Seeing that you have a Video on a Question that I'm Stuck on........gives me hope that I'll ever get stuck on this Type of Question Again.......Thanks Man....I Can't thank you enough......you've itched some questions and concepts into my Brain.
I kinda had doubts as to whether this will work with different nodes having the same value. And then I saw the code and realized you were storing the node references instead of the actual values. Thanks!
This man is saving lives out here . I am subbed and hooked .. please keep uploading .. love your work and approach to problem solving and getting that across to people in a way that feels 'for a lack of a better word. Personal .
A perfect stop to every tricky problem, Thanks a ton! But is this the right choice to watch a video for a new topic? Basically, how do you suggest to watch your videos?
Firstly, thank you for your work. You are definitely the best on youtube doing these walkthroughs and a huge help to many. Second, could you also iterate through the tree and construct a new graph (list of edges), and then do a regular graph bfs to k distance? Although its an extra step it is still the same time complexity, so it is a trade off for a little more simplicity?
"Could you also iterate through the tree and construct a new graph (list of edges), and then do a regular graph bfs to k distance?" yes "Although its an extra step it is still the same time complexity, so it is a trade off for a little more simplicity?" Yes, still O(|V|+|E|) as it is BFS. And also O(|V|) space. Just the "real" space usage will be more if we clone the whole graph.
Benyam had to join the SWE website cause the content is amazing...BUT REAL TALK in an interview where you spent 20-30 minutes on behavioral, it would be pretty wild to get this!!! 1 main function with 3 helpers approx 80+ lines of code (for us java peeps ) , 'i cry everytim'
Thank you so much for explaining with such clarity and articulation so that even a newbie like myself can understand how to go about solving these types of problems!

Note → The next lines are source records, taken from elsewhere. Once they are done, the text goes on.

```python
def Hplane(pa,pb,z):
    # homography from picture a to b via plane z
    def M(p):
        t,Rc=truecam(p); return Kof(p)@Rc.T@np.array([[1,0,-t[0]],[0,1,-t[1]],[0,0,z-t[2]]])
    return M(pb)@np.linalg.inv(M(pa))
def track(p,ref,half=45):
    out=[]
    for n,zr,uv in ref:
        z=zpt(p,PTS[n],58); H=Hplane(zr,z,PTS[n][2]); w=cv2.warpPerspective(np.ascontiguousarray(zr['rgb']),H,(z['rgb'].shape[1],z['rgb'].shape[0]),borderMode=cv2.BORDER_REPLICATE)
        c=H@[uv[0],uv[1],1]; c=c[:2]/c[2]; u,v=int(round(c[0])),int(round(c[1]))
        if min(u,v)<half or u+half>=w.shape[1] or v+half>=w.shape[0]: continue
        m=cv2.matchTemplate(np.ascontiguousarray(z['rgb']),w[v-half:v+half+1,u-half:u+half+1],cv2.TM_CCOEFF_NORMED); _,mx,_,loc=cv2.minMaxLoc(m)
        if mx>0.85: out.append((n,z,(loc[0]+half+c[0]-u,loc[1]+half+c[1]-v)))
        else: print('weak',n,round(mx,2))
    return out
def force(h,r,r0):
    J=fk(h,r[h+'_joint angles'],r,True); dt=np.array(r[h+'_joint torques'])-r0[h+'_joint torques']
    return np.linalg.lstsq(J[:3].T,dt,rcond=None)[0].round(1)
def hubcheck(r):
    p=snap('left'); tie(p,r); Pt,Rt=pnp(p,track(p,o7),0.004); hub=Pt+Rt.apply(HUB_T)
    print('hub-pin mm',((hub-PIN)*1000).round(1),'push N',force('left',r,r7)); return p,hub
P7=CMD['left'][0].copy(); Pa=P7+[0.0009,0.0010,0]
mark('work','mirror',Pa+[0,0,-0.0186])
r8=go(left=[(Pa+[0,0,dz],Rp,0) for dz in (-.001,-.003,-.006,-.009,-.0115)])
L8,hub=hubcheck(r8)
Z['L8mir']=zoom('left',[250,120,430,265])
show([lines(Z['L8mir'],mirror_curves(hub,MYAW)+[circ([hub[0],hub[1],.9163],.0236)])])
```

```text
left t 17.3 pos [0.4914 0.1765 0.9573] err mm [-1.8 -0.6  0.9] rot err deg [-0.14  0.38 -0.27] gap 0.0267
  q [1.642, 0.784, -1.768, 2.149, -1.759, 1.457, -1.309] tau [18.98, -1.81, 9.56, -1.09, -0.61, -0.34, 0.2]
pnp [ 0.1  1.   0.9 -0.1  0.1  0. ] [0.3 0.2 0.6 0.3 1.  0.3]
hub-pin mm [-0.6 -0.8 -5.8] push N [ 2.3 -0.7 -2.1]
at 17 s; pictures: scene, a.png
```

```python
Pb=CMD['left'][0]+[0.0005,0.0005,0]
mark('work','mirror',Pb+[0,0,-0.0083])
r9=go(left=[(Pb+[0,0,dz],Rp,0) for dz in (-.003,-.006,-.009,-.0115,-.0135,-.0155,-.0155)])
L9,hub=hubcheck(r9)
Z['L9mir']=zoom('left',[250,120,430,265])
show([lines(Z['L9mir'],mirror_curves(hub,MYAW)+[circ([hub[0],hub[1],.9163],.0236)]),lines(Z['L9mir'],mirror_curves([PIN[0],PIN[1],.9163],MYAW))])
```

Hi Ben, thanks for another fantastic video. Just wondering if you take any requests for specific problems? Recently, I was stuck on the “Median of two sorted arrays” problem and none of the tutorials were any helpful. I also heard it’s quite a popular question. I know you probably already have an agenda in mind but it’d great if you can cover that. Thanks again for these tutorials!
hahaha yes. Thank you for asking so kindly. Yes that is a question on the very top of my mind. I am very aware of it and want to cover it but have no idea when it will happen. So much ground to cover.
@@raksstrife1233 Yeah. I mean...this is all about making resources available and I'd be amiss if I didn't acknowledge his channel since it is huge. But I want to do it better than him of course.
Like your explanations because you focus on the intuition and approach behind reaching the solution. Also, you repeat important keywords quite a bit which is helpful in understanding a difficult/new approach. Keep up with the good work :)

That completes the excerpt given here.